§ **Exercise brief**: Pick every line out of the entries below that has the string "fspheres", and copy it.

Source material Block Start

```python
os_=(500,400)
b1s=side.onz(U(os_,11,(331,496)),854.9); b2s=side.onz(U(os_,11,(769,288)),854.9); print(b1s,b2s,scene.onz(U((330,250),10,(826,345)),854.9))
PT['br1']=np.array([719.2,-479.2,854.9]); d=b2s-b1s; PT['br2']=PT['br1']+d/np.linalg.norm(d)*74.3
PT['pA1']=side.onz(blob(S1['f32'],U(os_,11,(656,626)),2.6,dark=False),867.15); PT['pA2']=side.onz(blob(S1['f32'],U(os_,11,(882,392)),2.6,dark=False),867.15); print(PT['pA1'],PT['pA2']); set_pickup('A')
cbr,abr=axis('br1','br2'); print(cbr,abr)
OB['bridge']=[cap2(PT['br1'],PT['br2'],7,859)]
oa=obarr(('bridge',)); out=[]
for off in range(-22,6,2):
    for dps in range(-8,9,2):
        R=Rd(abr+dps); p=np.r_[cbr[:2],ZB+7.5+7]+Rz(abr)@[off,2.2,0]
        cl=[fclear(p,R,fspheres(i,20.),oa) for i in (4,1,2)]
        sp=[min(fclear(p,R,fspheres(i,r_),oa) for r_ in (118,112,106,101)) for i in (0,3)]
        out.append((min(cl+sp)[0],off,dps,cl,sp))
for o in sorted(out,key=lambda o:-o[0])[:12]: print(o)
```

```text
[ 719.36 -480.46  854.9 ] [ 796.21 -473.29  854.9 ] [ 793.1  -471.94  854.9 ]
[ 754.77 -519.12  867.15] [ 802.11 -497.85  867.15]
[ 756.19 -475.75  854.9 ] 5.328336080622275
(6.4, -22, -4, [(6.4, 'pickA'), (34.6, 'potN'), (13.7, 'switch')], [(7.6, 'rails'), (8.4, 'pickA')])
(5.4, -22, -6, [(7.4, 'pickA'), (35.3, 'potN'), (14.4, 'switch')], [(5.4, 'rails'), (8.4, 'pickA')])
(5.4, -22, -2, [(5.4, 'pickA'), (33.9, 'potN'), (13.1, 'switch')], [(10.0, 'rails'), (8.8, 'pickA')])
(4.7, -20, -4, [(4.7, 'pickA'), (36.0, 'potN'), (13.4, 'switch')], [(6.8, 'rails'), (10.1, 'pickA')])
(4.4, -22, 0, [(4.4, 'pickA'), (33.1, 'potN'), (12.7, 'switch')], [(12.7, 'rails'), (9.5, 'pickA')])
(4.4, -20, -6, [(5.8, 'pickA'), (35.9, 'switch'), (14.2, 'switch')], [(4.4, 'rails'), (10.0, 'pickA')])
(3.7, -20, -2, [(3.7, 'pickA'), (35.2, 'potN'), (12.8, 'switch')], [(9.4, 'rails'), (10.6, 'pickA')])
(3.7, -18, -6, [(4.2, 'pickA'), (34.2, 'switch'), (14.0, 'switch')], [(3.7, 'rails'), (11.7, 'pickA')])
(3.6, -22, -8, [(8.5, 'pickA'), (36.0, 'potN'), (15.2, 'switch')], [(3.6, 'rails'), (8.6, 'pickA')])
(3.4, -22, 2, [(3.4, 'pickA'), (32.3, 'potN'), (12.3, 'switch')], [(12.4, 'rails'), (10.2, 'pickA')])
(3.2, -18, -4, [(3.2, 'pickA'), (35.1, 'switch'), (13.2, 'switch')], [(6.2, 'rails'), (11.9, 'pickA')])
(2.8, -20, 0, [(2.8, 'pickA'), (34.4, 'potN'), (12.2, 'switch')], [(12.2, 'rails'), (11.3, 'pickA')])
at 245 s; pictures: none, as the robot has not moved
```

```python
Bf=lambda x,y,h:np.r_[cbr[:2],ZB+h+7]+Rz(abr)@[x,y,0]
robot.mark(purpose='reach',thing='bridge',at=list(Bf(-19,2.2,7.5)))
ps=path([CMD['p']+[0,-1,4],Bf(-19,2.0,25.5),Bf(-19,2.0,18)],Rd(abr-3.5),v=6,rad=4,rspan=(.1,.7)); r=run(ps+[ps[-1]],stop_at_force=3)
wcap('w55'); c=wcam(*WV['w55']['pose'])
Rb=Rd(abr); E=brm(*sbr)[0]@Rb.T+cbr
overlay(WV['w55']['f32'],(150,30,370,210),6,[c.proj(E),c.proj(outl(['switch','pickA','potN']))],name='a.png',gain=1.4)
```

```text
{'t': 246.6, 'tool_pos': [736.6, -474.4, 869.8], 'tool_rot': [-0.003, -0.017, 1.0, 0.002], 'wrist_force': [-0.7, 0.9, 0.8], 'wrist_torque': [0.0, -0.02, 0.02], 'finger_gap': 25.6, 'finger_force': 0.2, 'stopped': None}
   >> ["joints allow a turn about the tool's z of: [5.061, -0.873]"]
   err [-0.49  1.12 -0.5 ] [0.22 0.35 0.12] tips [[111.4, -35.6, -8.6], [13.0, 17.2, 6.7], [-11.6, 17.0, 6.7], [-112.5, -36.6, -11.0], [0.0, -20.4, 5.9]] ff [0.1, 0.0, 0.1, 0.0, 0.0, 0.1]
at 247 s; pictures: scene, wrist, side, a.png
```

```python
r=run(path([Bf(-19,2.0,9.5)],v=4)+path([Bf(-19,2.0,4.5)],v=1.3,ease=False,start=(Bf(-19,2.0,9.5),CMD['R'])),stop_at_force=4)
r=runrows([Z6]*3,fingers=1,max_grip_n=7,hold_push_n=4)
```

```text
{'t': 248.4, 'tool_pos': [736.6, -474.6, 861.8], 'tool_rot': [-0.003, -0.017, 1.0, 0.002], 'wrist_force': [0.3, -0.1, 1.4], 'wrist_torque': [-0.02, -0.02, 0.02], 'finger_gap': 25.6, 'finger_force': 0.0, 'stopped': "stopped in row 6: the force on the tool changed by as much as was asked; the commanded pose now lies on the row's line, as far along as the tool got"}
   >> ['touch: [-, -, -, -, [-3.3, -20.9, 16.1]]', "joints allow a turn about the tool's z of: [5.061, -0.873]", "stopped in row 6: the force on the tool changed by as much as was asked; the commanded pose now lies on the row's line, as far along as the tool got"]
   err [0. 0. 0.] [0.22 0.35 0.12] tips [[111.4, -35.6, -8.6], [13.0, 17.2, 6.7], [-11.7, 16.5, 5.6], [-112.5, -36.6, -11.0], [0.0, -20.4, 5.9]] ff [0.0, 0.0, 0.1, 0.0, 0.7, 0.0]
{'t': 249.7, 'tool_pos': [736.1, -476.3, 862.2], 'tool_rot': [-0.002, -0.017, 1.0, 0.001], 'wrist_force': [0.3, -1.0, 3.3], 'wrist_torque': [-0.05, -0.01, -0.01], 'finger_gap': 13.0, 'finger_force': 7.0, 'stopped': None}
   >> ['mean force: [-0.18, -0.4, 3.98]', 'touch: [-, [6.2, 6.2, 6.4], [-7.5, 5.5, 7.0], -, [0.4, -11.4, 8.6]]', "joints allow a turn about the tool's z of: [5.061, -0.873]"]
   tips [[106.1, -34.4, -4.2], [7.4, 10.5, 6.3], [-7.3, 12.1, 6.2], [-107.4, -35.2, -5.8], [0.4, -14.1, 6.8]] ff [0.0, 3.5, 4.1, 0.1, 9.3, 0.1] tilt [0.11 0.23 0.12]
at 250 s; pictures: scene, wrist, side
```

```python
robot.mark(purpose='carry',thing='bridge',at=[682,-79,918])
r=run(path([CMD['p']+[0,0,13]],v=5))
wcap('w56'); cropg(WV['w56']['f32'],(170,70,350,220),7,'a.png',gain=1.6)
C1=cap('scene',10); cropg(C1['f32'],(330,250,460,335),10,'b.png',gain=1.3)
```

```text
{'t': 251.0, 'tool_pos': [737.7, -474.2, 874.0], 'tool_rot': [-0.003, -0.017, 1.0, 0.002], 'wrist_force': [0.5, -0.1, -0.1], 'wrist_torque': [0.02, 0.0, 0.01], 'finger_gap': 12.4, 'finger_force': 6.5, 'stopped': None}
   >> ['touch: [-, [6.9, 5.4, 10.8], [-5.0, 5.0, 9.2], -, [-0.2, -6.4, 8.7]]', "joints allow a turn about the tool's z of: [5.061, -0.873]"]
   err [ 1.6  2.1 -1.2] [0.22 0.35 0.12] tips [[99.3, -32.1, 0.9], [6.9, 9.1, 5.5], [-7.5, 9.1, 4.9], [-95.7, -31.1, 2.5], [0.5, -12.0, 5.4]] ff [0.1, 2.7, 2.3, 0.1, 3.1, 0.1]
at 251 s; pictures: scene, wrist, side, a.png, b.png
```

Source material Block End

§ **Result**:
        cl=[fclear(p,R,fspheres(i,20.),oa) for i in (4,1,2)]
        sp=[min(fclear(p,R,fspheres(i,r_),oa) for r_ in (118,112,106,101)) for i in (0,3)]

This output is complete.